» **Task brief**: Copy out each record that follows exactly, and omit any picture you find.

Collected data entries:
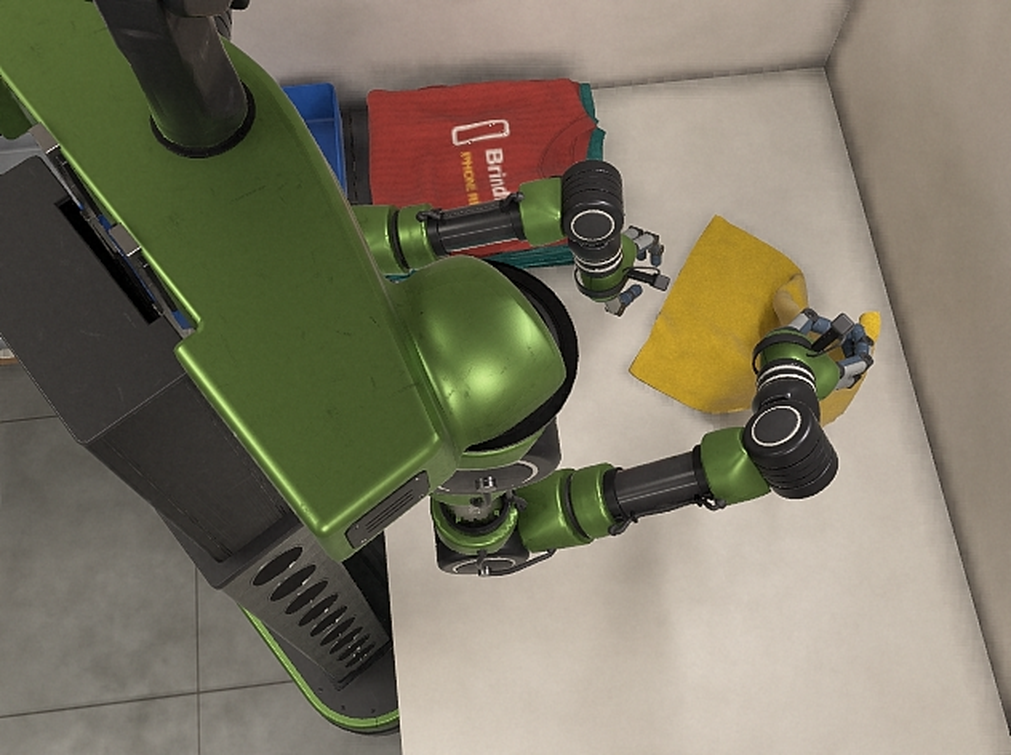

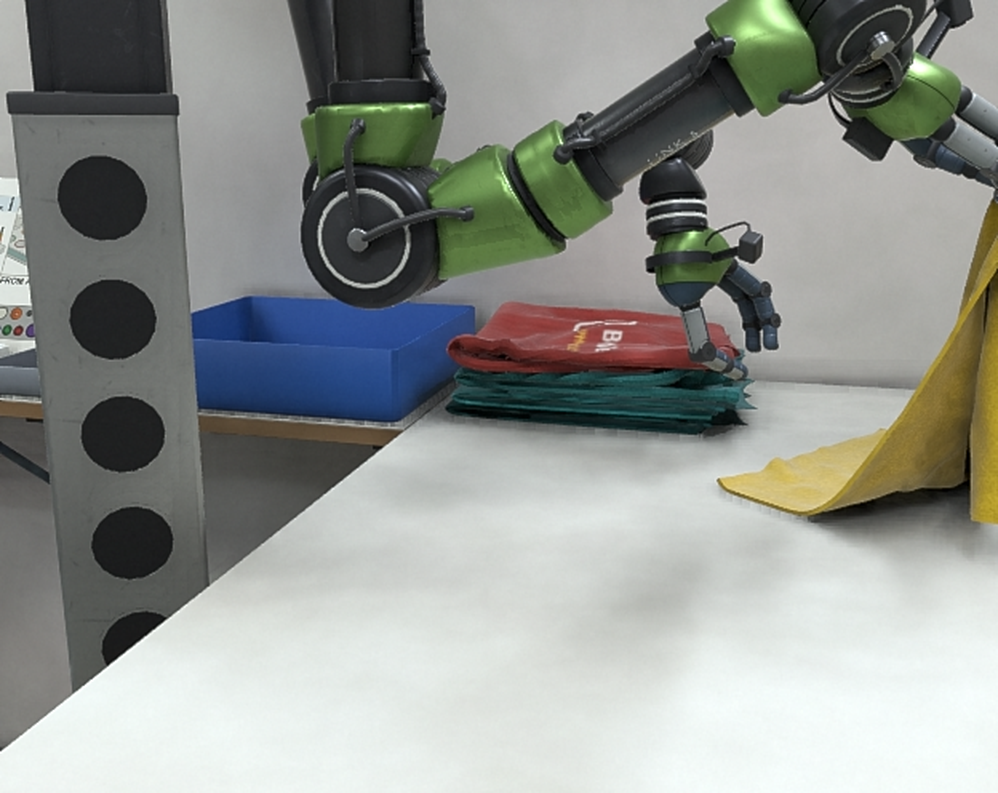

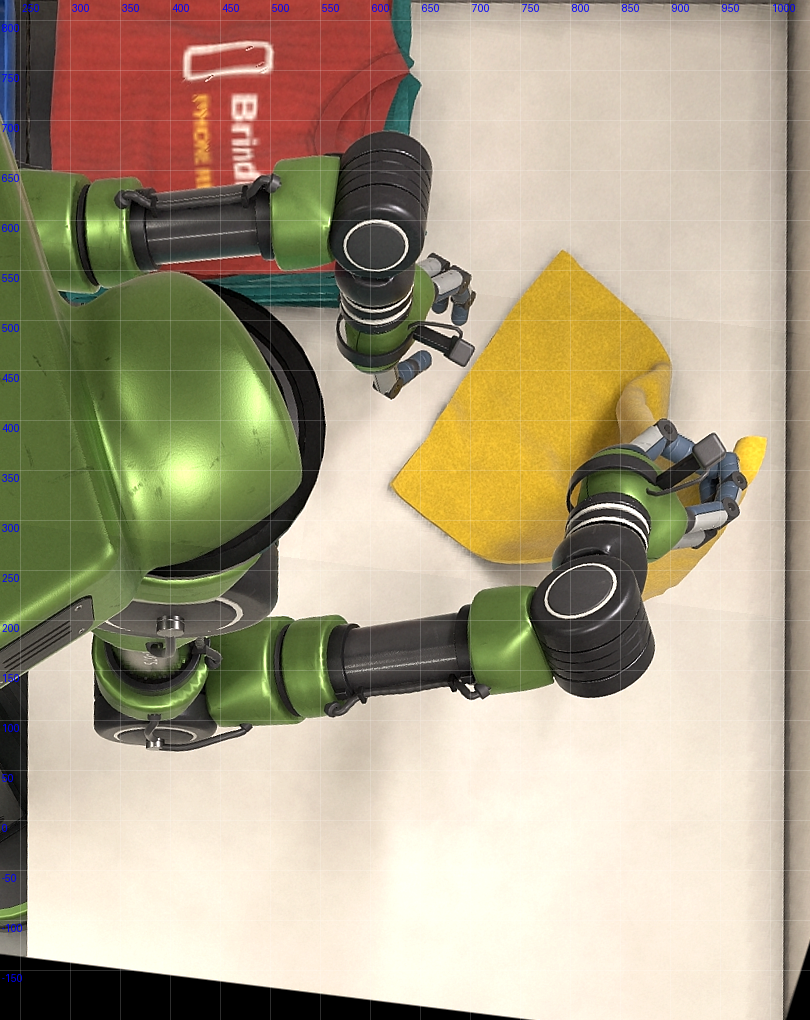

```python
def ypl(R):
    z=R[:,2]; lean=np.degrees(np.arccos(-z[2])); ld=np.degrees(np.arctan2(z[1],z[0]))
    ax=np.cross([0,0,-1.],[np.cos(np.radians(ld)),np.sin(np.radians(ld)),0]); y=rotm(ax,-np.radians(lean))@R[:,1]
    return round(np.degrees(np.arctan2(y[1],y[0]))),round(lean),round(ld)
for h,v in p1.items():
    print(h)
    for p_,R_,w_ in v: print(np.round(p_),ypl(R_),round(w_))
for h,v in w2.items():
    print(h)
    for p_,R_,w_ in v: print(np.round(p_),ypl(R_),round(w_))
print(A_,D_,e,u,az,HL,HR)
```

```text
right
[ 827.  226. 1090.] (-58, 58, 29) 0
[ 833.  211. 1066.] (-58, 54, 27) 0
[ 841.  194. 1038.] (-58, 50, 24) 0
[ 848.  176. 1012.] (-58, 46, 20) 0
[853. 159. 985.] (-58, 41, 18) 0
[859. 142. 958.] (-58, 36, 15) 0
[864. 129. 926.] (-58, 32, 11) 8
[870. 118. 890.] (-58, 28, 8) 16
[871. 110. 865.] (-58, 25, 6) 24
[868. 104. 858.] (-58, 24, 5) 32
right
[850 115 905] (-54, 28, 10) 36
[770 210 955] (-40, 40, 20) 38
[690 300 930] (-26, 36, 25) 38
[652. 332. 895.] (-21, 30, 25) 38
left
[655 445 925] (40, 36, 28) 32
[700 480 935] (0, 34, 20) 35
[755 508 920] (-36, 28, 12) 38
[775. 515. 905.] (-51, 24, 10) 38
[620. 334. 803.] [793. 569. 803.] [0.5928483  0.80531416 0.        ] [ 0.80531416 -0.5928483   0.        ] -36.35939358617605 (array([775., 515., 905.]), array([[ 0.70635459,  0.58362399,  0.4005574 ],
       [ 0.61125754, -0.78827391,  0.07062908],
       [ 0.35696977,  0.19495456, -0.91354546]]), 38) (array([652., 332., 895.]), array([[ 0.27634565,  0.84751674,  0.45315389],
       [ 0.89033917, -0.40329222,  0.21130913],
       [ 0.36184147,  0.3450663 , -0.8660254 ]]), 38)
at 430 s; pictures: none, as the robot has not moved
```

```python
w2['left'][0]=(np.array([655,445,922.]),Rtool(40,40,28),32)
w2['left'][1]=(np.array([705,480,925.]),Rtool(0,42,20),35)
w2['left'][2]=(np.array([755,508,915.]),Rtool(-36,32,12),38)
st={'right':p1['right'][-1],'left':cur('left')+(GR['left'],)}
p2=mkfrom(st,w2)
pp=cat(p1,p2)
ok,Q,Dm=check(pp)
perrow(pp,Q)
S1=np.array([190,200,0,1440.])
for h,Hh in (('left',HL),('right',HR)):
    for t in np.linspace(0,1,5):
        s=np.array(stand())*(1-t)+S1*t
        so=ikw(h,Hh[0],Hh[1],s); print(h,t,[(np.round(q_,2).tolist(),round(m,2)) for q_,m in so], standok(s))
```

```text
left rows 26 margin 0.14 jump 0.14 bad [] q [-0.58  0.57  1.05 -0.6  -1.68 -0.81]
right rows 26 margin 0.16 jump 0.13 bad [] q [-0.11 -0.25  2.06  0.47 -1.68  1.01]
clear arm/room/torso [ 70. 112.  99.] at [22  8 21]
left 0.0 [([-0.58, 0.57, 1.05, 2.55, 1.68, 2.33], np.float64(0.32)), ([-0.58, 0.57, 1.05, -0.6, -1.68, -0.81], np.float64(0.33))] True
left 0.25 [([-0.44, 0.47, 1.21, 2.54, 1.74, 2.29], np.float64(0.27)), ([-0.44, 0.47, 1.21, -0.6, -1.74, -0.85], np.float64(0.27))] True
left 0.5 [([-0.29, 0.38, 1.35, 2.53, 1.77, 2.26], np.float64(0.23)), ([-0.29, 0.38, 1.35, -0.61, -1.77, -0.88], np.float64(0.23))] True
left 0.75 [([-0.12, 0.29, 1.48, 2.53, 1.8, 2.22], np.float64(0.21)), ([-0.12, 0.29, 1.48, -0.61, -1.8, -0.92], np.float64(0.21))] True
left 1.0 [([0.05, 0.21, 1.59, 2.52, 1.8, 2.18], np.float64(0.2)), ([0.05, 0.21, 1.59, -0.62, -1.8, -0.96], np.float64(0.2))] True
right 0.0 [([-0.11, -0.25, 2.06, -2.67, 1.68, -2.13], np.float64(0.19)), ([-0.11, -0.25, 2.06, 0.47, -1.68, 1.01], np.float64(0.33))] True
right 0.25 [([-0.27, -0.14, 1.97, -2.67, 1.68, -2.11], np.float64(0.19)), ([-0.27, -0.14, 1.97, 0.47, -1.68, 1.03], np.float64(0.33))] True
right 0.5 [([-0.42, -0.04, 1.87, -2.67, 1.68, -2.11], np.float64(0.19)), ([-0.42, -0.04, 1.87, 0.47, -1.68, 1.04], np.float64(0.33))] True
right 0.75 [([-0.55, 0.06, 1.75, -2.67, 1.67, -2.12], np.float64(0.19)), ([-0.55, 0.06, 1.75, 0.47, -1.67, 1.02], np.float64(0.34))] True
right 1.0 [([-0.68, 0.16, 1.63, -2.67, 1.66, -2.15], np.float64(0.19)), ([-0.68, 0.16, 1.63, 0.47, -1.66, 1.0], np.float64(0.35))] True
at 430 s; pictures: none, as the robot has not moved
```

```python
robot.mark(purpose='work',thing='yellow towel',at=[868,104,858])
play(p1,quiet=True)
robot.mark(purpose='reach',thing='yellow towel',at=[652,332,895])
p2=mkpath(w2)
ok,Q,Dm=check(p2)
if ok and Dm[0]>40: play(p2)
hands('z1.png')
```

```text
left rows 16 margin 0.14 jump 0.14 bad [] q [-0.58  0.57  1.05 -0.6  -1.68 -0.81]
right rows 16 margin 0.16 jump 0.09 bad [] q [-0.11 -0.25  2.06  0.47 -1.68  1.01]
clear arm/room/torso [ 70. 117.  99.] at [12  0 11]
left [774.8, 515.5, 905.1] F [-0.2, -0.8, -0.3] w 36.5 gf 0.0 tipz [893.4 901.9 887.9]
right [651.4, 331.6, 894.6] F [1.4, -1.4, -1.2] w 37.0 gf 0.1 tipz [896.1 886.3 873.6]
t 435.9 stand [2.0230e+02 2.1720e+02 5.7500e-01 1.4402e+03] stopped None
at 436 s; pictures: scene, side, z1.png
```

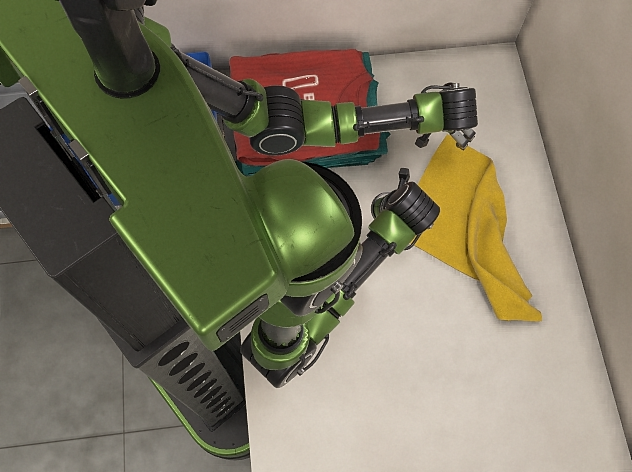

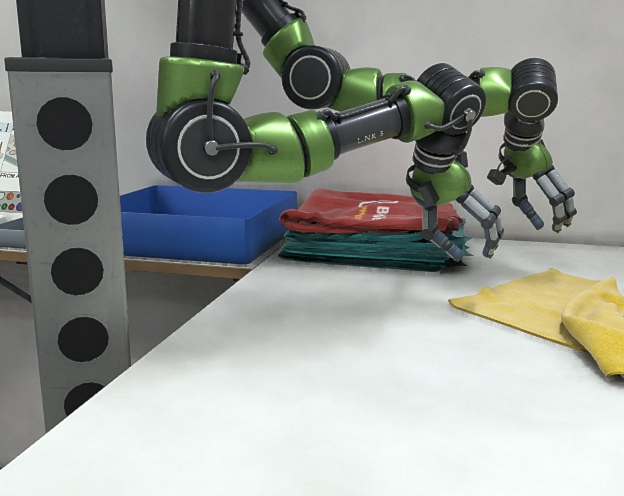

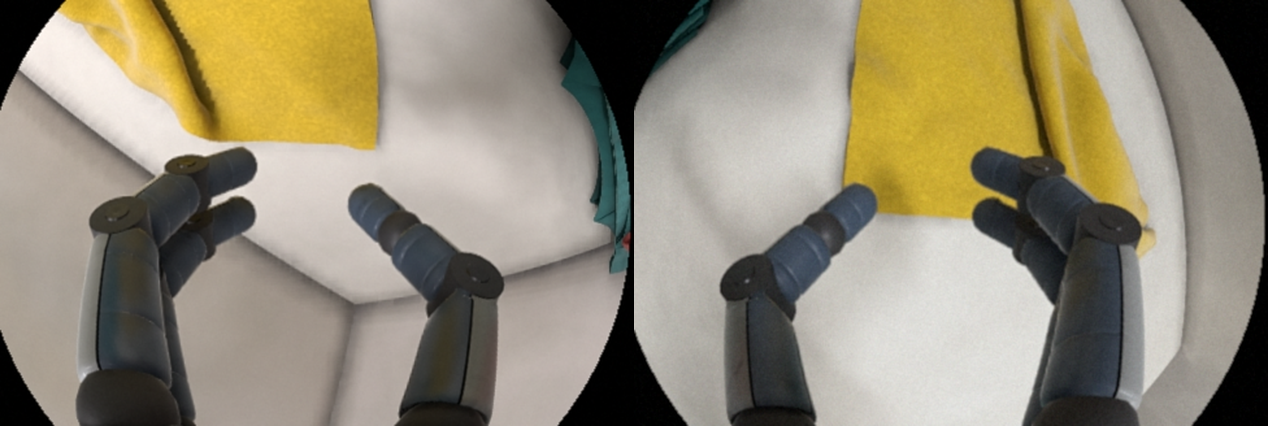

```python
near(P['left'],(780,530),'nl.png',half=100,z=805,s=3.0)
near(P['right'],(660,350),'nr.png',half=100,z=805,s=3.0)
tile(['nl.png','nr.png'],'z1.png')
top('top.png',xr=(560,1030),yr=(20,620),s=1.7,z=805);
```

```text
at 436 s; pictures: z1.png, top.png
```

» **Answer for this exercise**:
```python
def ypl(R):
    z=R[:,2]; lean=np.degrees(np.arccos(-z[2])); ld=np.degrees(np.arctan2(z[1],z[0]))
    ax=np.cross([0,0,-1.],[np.cos(np.radians(ld)),np.sin(np.radians(ld)),0]); y=rotm(ax,-np.radians(lean))@R[:,1]
    return round(np.degrees(np.arctan2(y[1],y[0]))),round(lean),round(ld)
for h,v in p1.items():
    print(h)
    for p_,R_,w_ in v: print(np.round(p_),ypl(R_),round(w_))
for h,v in w2.items():
    print(h)
    for p_,R_,w_ in v: print(np.round(p_),ypl(R_),round(w_))
print(A_,D_,e,u,az,HL,HR)
```

```text
right
[ 827.  226. 1090.] (-58, 58, 29) 0
[ 833.  211. 1066.] (-58, 54, 27) 0
[ 841.  194. 1038.] (-58, 50, 24) 0
[ 848.  176. 1012.] (-58, 46, 20) 0
[853. 159. 985.] (-58, 41, 18) 0
[859. 142. 958.] (-58, 36, 15) 0
[864. 129. 926.] (-58, 32, 11) 8
[870. 118. 890.] (-58, 28, 8) 16
[871. 110. 865.] (-58, 25, 6) 24
[868. 104. 858.] (-58, 24, 5) 32
right
[850 115 905] (-54, 28, 10) 36
[770 210 955] (-40, 40, 20) 38
[690 300 930] (-26, 36, 25) 38
[652. 332. 895.] (-21, 30, 25) 38
left
[655 445 925] (40, 36, 28) 32
[700 480 935] (0, 34, 20) 35
[755 508 920] (-36, 28, 12) 38
[775. 515. 905.] (-51, 24, 10) 38
[620. 334. 803.] [793. 569. 803.] [0.5928483  0.80531416 0.        ] [ 0.80531416 -0.5928483   0.        ] -36.35939358617605 (array([775., 515., 905.]), array([[ 0.70635459,  0.58362399,  0.4005574 ],
       [ 0.61125754, -0.78827391,  0.07062908],
       [ 0.35696977,  0.19495456, -0.91354546]]), 38) (array([652., 332., 895.]), array([[ 0.27634565,  0.84751674,  0.45315389],
       [ 0.89033917, -0.40329222,  0.21130913],
       [ 0.36184147,  0.3450663 , -0.8660254 ]]), 38)
at 430 s; pictures: none, as the robot has not moved
```

```python
w2['left'][0]=(np.array([655,445,922.]),Rtool(40,40,28),32)
w2['left'][1]=(np.array([705,480,925.]),Rtool(0,42,20),35)
w2['left'][2]=(np.array([755,508,915.]),Rtool(-36,32,12),38)
st={'right':p1['right'][-1],'left':cur('left')+(GR['left'],)}
p2=mkfrom(st,w2)
pp=cat(p1,p2)
ok,Q,Dm=check(pp)
perrow(pp,Q)
S1=np.array([190,200,0,1440.])
for h,Hh in (('left',HL),('right',HR)):
    for t in np.linspace(0,1,5):
        s=np.array(stand())*(1-t)+S1*t
        so=ikw(h,Hh[0],Hh[1],s); print(h,t,[(np.round(q_,2).tolist(),round(m,2)) for q_,m in so], standok(s))
```

```text
left rows 26 margin 0.14 jump 0.14 bad [] q [-0.58  0.57  1.05 -0.6  -1.68 -0.81]
right rows 26 margin 0.16 jump 0.13 bad [] q [-0.11 -0.25  2.06  0.47 -1.68  1.01]
clear arm/room/torso [ 70. 112.  99.] at [22  8 21]
left 0.0 [([-0.58, 0.57, 1.05, 2.55, 1.68, 2.33], np.float64(0.32)), ([-0.58, 0.57, 1.05, -0.6, -1.68, -0.81], np.float64(0.33))] True
left 0.25 [([-0.44, 0.47, 1.21, 2.54, 1.74, 2.29], np.float64(0.27)), ([-0.44, 0.47, 1.21, -0.6, -1.74, -0.85], np.float64(0.27))] True
left 0.5 [([-0.29, 0.38, 1.35, 2.53, 1.77, 2.26], np.float64(0.23)), ([-0.29, 0.38, 1.35, -0.61, -1.77, -0.88], np.float64(0.23))] True
left 0.75 [([-0.12, 0.29, 1.48, 2.53, 1.8, 2.22], np.float64(0.21)), ([-0.12, 0.29, 1.48, -0.61, -1.8, -0.92], np.float64(0.21))] True
left 1.0 [([0.05, 0.21, 1.59, 2.52, 1.8, 2.18], np.float64(0.2)), ([0.05, 0.21, 1.59, -0.62, -1.8, -0.96], np.float64(0.2))] True
right 0.0 [([-0.11, -0.25, 2.06, -2.67, 1.68, -2.13], np.float64(0.19)), ([-0.11, -0.25, 2.06, 0.47, -1.68, 1.01], np.float64(0.33))] True
right 0.25 [([-0.27, -0.14, 1.97, -2.67, 1.68, -2.11], np.float64(0.19)), ([-0.27, -0.14, 1.97, 0.47, -1.68, 1.03], np.float64(0.33))] True
right 0.5 [([-0.42, -0.04, 1.87, -2.67, 1.68, -2.11], np.float64(0.19)), ([-0.42, -0.04, 1.87, 0.47, -1.68, 1.04], np.float64(0.33))] True
right 0.75 [([-0.55, 0.06, 1.75, -2.67, 1.67, -2.12], np.float64(0.19)), ([-0.55, 0.06, 1.75, 0.47, -1.67, 1.02], np.float64(0.34))] True
right 1.0 [([-0.68, 0.16, 1.63, -2.67, 1.66, -2.15], np.float64(0.19)), ([-0.68, 0.16, 1.63, 0.47, -1.66, 1.0], np.float64(0.35))] True
at 430 s; pictures: none, as the robot has not moved
```

```python
robot.mark(purpose='work',thing='yellow towel',at=[868,104,858])
play(p1,quiet=True)
robot.mark(purpose='reach',thing='yellow towel',at=[652,332,895])
p2=mkpath(w2)
ok,Q,Dm=check(p2)
if ok and Dm[0]>40: play(p2)
hands('z1.png')
```

```text
left rows 16 margin 0.14 jump 0.14 bad [] q [-0.58  0.57  1.05 -0.6  -1.68 -0.81]
right rows 16 margin 0.16 jump 0.09 bad [] q [-0.11 -0.25  2.06  0.47 -1.68  1.01]
clear arm/room/torso [ 70. 117.  99.] at [12  0 11]
left [774.8, 515.5, 905.1] F [-0.2, -0.8, -0.3] w 36.5 gf 0.0 tipz [893.4 901.9 887.9]
right [651.4, 331.6, 894.6] F [1.4, -1.4, -1.2] w 37.0 gf 0.1 tipz [896.1 886.3 873.6]
t 435.9 stand [2.0230e+02 2.1720e+02 5.7500e-01 1.4402e+03] stopped None
at 436 s; pictures: scene, side, z1.png
```




```python
near(P['left'],(780,530),'nl.png',half=100,z=805,s=3.0)
near(P['right'],(660,350),'nr.png',half=100,z=805,s=3.0)
tile(['nl.png','nr.png'],'z1.png')
top('top.png',xr=(560,1030),yr=(20,620),s=1.7,z=805);
```

```text
at 436 s; pictures: z1.png, top.png
```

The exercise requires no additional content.